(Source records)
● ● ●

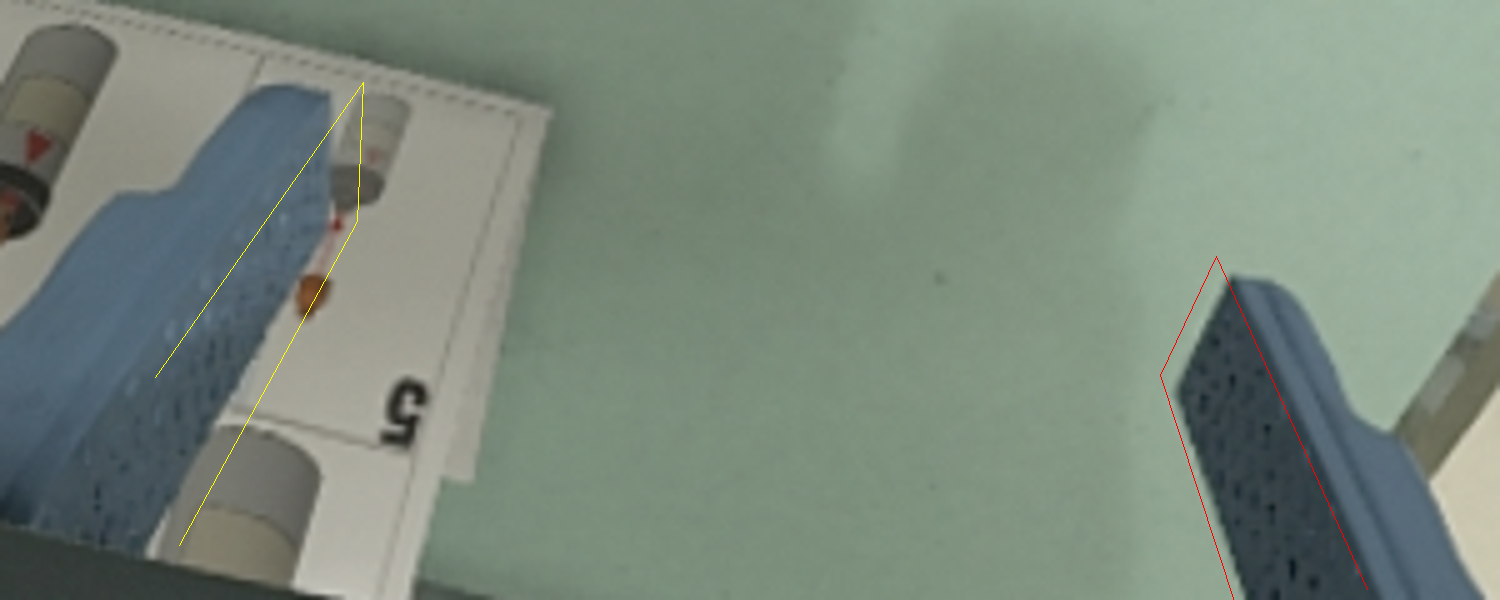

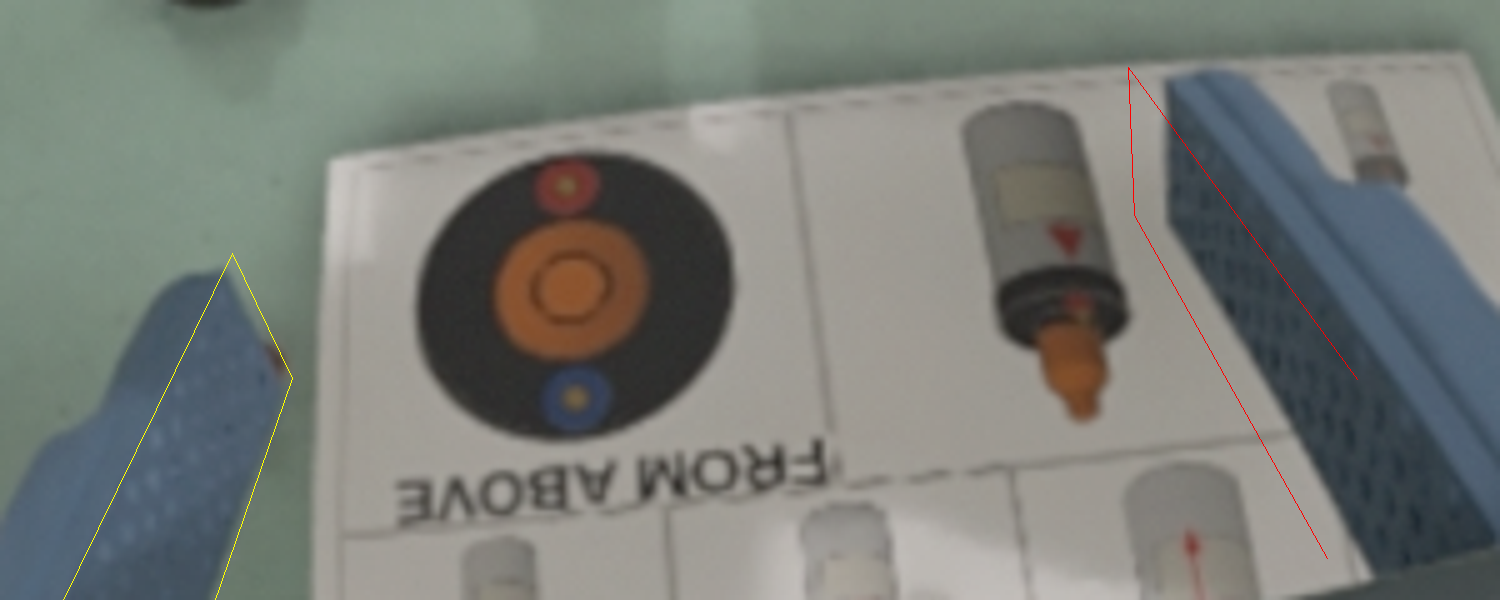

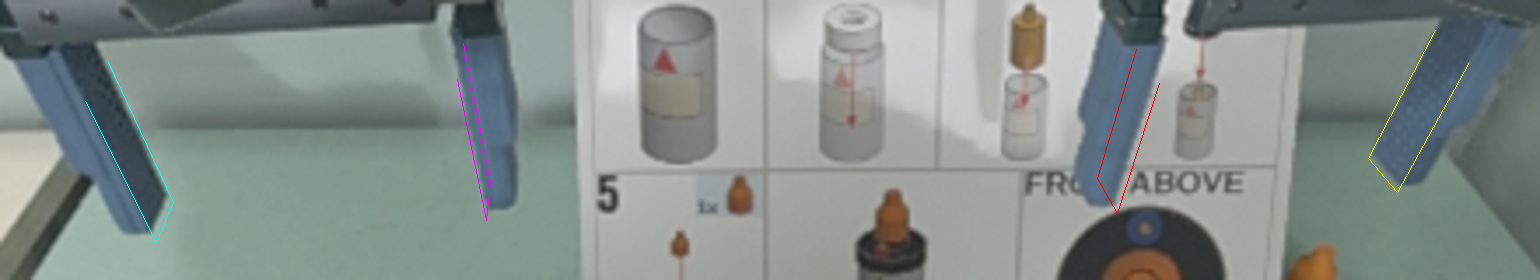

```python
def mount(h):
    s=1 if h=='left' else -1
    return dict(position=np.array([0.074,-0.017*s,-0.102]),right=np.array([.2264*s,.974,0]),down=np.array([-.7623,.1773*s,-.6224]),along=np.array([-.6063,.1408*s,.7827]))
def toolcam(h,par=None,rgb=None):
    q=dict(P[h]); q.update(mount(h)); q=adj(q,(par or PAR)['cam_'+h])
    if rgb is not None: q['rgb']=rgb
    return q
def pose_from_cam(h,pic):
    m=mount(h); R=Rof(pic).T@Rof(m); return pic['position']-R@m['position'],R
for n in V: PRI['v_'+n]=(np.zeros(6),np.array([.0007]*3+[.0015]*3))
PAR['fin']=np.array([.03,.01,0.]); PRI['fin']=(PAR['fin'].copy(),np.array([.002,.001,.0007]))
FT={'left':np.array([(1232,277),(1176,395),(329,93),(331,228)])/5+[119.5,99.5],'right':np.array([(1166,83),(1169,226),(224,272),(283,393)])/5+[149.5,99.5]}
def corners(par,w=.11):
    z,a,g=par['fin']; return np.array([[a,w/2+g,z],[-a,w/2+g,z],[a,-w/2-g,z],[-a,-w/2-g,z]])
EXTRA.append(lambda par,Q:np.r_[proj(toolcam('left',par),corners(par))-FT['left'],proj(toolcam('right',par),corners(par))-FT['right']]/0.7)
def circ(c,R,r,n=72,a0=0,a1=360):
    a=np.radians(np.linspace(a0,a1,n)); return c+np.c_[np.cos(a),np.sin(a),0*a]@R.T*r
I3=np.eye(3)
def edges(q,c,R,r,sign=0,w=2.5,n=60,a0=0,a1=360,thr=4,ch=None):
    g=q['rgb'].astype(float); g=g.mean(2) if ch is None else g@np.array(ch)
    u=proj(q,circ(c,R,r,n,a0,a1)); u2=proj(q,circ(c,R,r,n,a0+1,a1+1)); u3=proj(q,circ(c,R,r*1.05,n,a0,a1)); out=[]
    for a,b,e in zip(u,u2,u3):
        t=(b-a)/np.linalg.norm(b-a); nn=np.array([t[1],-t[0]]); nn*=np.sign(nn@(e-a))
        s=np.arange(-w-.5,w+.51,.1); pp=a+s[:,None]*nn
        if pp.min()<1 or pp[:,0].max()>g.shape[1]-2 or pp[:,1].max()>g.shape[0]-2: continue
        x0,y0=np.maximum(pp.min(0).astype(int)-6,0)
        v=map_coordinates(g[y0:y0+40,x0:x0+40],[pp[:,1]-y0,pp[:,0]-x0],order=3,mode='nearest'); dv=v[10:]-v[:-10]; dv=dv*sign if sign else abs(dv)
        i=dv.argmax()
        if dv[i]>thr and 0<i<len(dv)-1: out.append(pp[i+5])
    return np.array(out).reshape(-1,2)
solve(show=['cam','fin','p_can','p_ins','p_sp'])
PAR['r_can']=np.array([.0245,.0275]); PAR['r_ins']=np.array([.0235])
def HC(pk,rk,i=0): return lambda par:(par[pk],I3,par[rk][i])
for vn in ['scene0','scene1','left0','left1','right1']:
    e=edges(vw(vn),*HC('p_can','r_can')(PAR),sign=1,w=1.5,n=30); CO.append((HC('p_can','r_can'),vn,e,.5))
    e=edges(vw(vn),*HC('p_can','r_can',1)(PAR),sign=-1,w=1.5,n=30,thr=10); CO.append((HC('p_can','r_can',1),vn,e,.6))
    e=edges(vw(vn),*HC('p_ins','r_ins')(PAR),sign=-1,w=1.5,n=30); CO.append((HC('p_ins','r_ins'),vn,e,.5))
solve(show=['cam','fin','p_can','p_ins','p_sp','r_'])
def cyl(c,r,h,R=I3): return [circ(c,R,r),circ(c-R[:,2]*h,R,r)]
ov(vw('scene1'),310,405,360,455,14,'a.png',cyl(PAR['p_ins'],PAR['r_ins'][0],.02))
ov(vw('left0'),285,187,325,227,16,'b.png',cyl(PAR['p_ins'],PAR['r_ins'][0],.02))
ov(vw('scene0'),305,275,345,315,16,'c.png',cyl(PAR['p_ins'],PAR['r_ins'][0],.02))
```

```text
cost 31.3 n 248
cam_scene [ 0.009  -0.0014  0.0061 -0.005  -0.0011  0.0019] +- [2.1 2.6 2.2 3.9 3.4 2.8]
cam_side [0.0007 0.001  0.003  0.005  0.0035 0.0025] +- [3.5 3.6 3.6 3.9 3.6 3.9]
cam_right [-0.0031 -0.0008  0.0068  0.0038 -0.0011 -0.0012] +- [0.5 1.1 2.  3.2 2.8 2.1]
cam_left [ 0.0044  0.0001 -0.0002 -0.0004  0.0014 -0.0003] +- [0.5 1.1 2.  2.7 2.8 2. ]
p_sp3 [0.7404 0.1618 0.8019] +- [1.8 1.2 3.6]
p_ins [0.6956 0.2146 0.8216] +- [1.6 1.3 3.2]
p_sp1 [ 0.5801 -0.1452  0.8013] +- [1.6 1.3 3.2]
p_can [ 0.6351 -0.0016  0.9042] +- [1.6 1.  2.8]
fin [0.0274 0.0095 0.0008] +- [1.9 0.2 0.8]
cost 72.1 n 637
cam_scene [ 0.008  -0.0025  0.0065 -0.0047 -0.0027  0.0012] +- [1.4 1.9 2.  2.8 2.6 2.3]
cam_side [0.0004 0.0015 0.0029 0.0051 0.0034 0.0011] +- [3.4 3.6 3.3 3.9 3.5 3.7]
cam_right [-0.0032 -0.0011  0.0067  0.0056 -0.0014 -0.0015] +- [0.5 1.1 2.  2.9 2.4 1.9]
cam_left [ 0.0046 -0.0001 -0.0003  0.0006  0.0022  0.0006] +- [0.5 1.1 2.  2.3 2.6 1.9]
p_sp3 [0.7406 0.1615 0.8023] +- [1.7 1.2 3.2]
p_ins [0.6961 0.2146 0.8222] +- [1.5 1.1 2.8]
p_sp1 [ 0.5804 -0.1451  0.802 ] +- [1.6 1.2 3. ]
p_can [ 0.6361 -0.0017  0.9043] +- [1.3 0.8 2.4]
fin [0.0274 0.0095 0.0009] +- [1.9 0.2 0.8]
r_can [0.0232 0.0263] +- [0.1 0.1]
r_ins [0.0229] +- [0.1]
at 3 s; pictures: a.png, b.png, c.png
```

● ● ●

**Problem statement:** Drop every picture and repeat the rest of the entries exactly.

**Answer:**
```python
def mount(h):
    s=1 if h=='left' else -1
    return dict(position=np.array([0.074,-0.017*s,-0.102]),right=np.array([.2264*s,.974,0]),down=np.array([-.7623,.1773*s,-.6224]),along=np.array([-.6063,.1408*s,.7827]))
def toolcam(h,par=None,rgb=None):
    q=dict(P[h]); q.update(mount(h)); q=adj(q,(par or PAR)['cam_'+h])
    if rgb is not None: q['rgb']=rgb
    return q
def pose_from_cam(h,pic):
    m=mount(h); R=Rof(pic).T@Rof(m); return pic['position']-R@m['position'],R
for n in V: PRI['v_'+n]=(np.zeros(6),np.array([.0007]*3+[.0015]*3))
PAR['fin']=np.array([.03,.01,0.]); PRI['fin']=(PAR['fin'].copy(),np.array([.002,.001,.0007]))
FT={'left':np.array([(1232,277),(1176,395),(329,93),(331,228)])/5+[119.5,99.5],'right':np.array([(1166,83),(1169,226),(224,272),(283,393)])/5+[149.5,99.5]}
def corners(par,w=.11):
    z,a,g=par['fin']; return np.array([[a,w/2+g,z],[-a,w/2+g,z],[a,-w/2-g,z],[-a,-w/2-g,z]])
EXTRA.append(lambda par,Q:np.r_[proj(toolcam('left',par),corners(par))-FT['left'],proj(toolcam('right',par),corners(par))-FT['right']]/0.7)
def circ(c,R,r,n=72,a0=0,a1=360):
    a=np.radians(np.linspace(a0,a1,n)); return c+np.c_[np.cos(a),np.sin(a),0*a]@R.T*r
I3=np.eye(3)
def edges(q,c,R,r,sign=0,w=2.5,n=60,a0=0,a1=360,thr=4,ch=None):
    g=q['rgb'].astype(float); g=g.mean(2) if ch is None else g@np.array(ch)
    u=proj(q,circ(c,R,r,n,a0,a1)); u2=proj(q,circ(c,R,r,n,a0+1,a1+1)); u3=proj(q,circ(c,R,r*1.05,n,a0,a1)); out=[]
    for a,b,e in zip(u,u2,u3):
        t=(b-a)/np.linalg.norm(b-a); nn=np.array([t[1],-t[0]]); nn*=np.sign(nn@(e-a))
        s=np.arange(-w-.5,w+.51,.1); pp=a+s[:,None]*nn
        if pp.min()<1 or pp[:,0].max()>g.shape[1]-2 or pp[:,1].max()>g.shape[0]-2: continue
        x0,y0=np.maximum(pp.min(0).astype(int)-6,0)
        v=map_coordinates(g[y0:y0+40,x0:x0+40],[pp[:,1]-y0,pp[:,0]-x0],order=3,mode='nearest'); dv=v[10:]-v[:-10]; dv=dv*sign if sign else abs(dv)
        i=dv.argmax()
        if dv[i]>thr and 0<i<len(dv)-1: out.append(pp[i+5])
    return np.array(out).reshape(-1,2)
solve(show=['cam','fin','p_can','p_ins','p_sp'])
PAR['r_can']=np.array([.0245,.0275]); PAR['r_ins']=np.array([.0235])
def HC(pk,rk,i=0): return lambda par:(par[pk],I3,par[rk][i])
for vn in ['scene0','scene1','left0','left1','right1']:
    e=edges(vw(vn),*HC('p_can','r_can')(PAR),sign=1,w=1.5,n=30); CO.append((HC('p_can','r_can'),vn,e,.5))
    e=edges(vw(vn),*HC('p_can','r_can',1)(PAR),sign=-1,w=1.5,n=30,thr=10); CO.append((HC('p_can','r_can',1),vn,e,.6))
    e=edges(vw(vn),*HC('p_ins','r_ins')(PAR),sign=-1,w=1.5,n=30); CO.append((HC('p_ins','r_ins'),vn,e,.5))
solve(show=['cam','fin','p_can','p_ins','p_sp','r_'])
def cyl(c,r,h,R=I3): return [circ(c,R,r),circ(c-R[:,2]*h,R,r)]
ov(vw('scene1'),310,405,360,455,14,'a.png',cyl(PAR['p_ins'],PAR['r_ins'][0],.02))
ov(vw('left0'),285,187,325,227,16,'b.png',cyl(PAR['p_ins'],PAR['r_ins'][0],.02))
ov(vw('scene0'),305,275,345,315,16,'c.png',cyl(PAR['p_ins'],PAR['r_ins'][0],.02))
```

```text
cost 31.3 n 248
cam_scene [ 0.009  -0.0014  0.0061 -0.005  -0.0011  0.0019] +- [2.1 2.6 2.2 3.9 3.4 2.8]
cam_side [0.0007 0.001  0.003  0.005  0.0035 0.0025] +- [3.5 3.6 3.6 3.9 3.6 3.9]
cam_right [-0.0031 -0.0008  0.0068  0.0038 -0.0011 -0.0012] +- [0.5 1.1 2.  3.2 2.8 2.1]
cam_left [ 0.0044  0.0001 -0.0002 -0.0004  0.0014 -0.0003] +- [0.5 1.1 2.  2.7 2.8 2. ]
p_sp3 [0.7404 0.1618 0.8019] +- [1.8 1.2 3.6]
p_ins [0.6956 0.2146 0.8216] +- [1.6 1.3 3.2]
p_sp1 [ 0.5801 -0.1452  0.8013] +- [1.6 1.3 3.2]
p_can [ 0.6351 -0.0016  0.9042] +- [1.6 1.  2.8]
fin [0.0274 0.0095 0.0008] +- [1.9 0.2 0.8]
cost 72.1 n 637
cam_scene [ 0.008  -0.0025  0.0065 -0.0047 -0.0027  0.0012] +- [1.4 1.9 2.  2.8 2.6 2.3]
cam_side [0.0004 0.0015 0.0029 0.0051 0.0034 0.0011] +- [3.4 3.6 3.3 3.9 3.5 3.7]
cam_right [-0.0032 -0.0011  0.0067  0.0056 -0.0014 -0.0015] +- [0.5 1.1 2.  2.9 2.4 1.9]
cam_left [ 0.0046 -0.0001 -0.0003  0.0006  0.0022  0.0006] +- [0.5 1.1 2.  2.3 2.6 1.9]
p_sp3 [0.7406 0.1615 0.8023] +- [1.7 1.2 3.2]
p_ins [0.6961 0.2146 0.8222] +- [1.5 1.1 2.8]
p_sp1 [ 0.5804 -0.1451  0.802 ] +- [1.6 1.2 3. ]
p_can [ 0.6361 -0.0017  0.9043] +- [1.3 0.8 2.4]
fin [0.0274 0.0095 0.0009] +- [1.9 0.2 0.8]
r_can [0.0232 0.0263] +- [0.1 0.1]
r_ins [0.0229] +- [0.1]
at 3 s; pictures: a.png, b.png, c.png
```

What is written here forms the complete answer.